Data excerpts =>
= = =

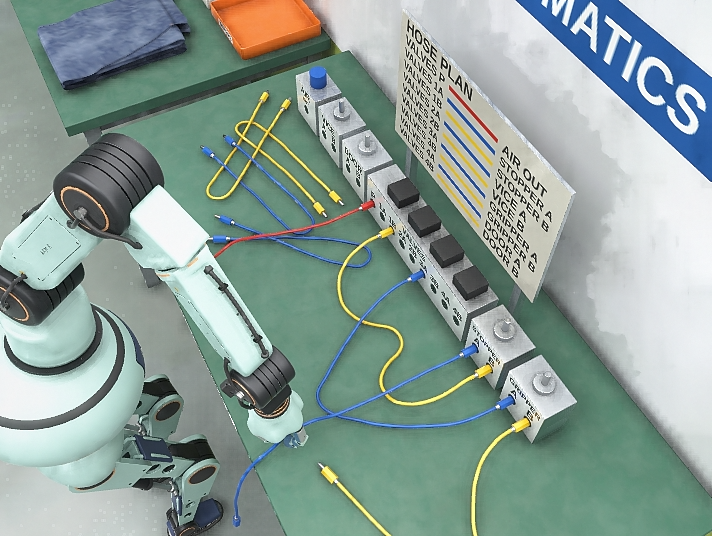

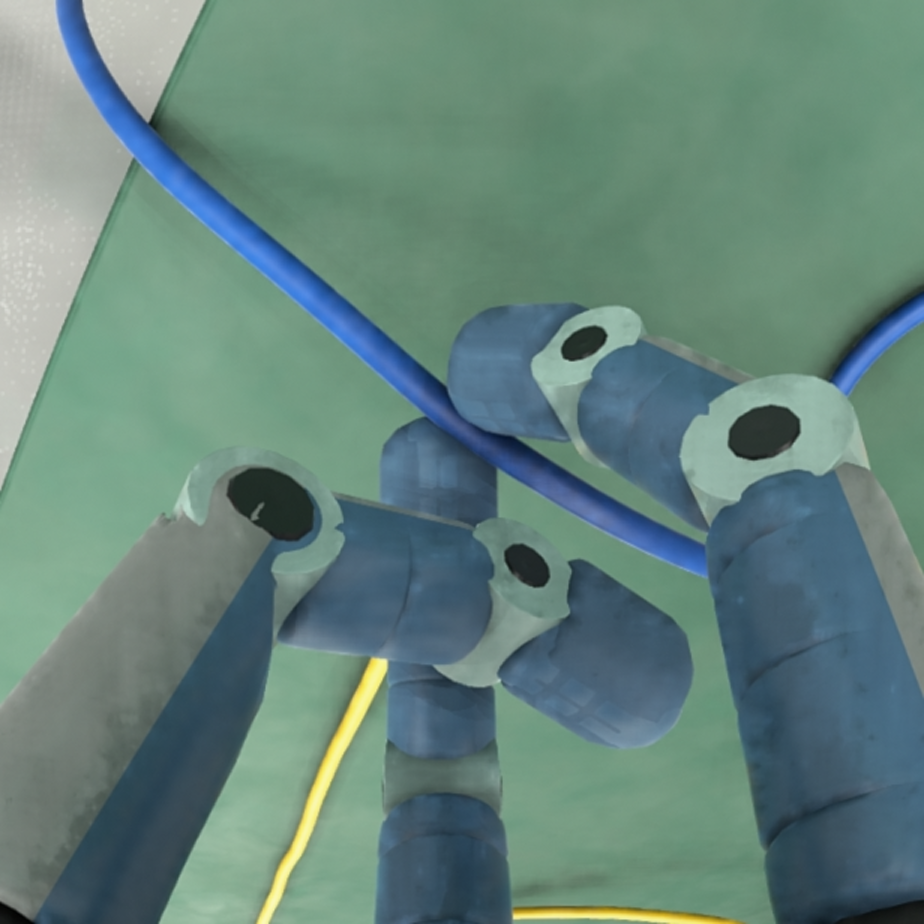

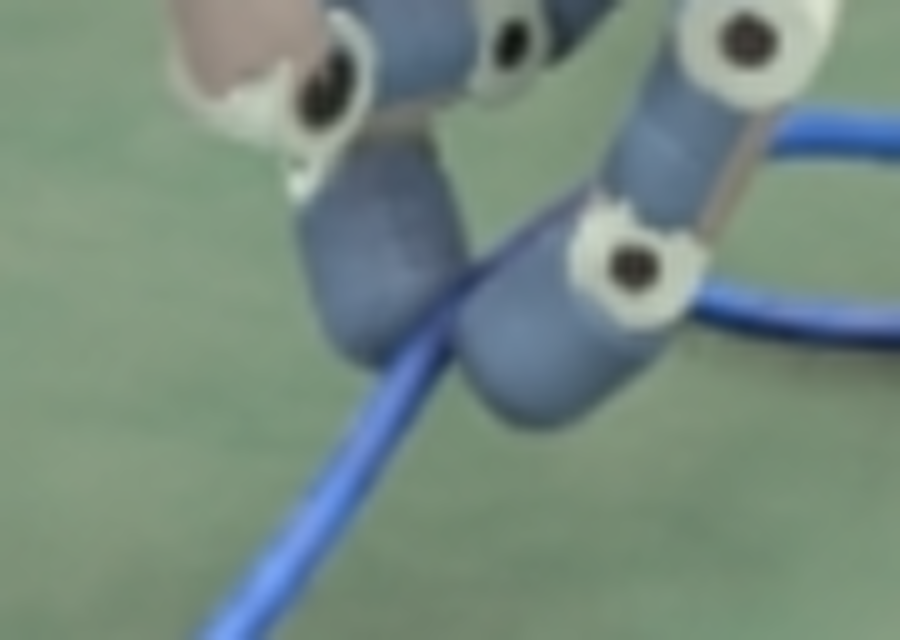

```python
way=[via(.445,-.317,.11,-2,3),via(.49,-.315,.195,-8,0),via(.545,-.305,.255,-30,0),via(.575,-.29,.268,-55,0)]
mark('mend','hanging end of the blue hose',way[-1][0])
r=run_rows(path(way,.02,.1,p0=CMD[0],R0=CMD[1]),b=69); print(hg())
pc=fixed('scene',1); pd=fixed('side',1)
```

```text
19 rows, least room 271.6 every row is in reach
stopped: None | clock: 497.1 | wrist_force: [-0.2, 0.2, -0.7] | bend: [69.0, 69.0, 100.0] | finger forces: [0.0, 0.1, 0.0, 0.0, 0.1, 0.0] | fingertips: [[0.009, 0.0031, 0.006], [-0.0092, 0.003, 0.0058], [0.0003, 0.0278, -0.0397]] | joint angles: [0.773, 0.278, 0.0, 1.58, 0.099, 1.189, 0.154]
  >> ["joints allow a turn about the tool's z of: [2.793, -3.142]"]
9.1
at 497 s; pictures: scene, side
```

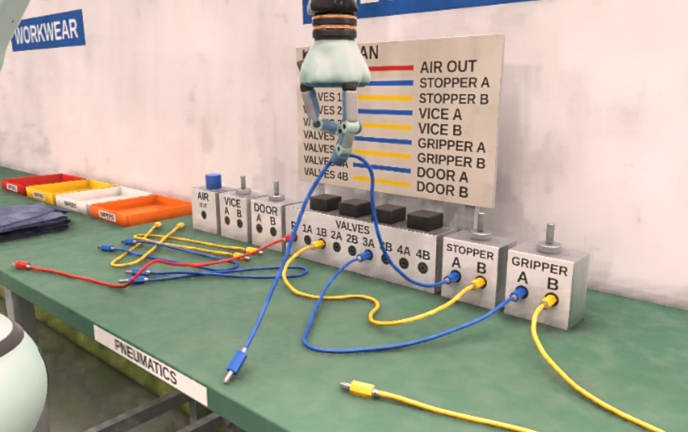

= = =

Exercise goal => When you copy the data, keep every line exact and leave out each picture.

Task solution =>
```python
way=[via(.445,-.317,.11,-2,3),via(.49,-.315,.195,-8,0),via(.545,-.305,.255,-30,0),via(.575,-.29,.268,-55,0)]
mark('mend','hanging end of the blue hose',way[-1][0])
r=run_rows(path(way,.02,.1,p0=CMD[0],R0=CMD[1]),b=69); print(hg())
pc=fixed('scene',1); pd=fixed('side',1)
```

```text
19 rows, least room 271.6 every row is in reach
stopped: None | clock: 497.1 | wrist_force: [-0.2, 0.2, -0.7] | bend: [69.0, 69.0, 100.0] | finger forces: [0.0, 0.1, 0.0, 0.0, 0.1, 0.0] | fingertips: [[0.009, 0.0031, 0.006], [-0.0092, 0.003, 0.0058], [0.0003, 0.0278, -0.0397]] | joint angles: [0.773, 0.278, 0.0, 1.58, 0.099, 1.189, 0.154]
  >> ["joints allow a turn about the tool's z of: [2.793, -3.142]"]
9.1
at 497 s; pictures: scene, side
```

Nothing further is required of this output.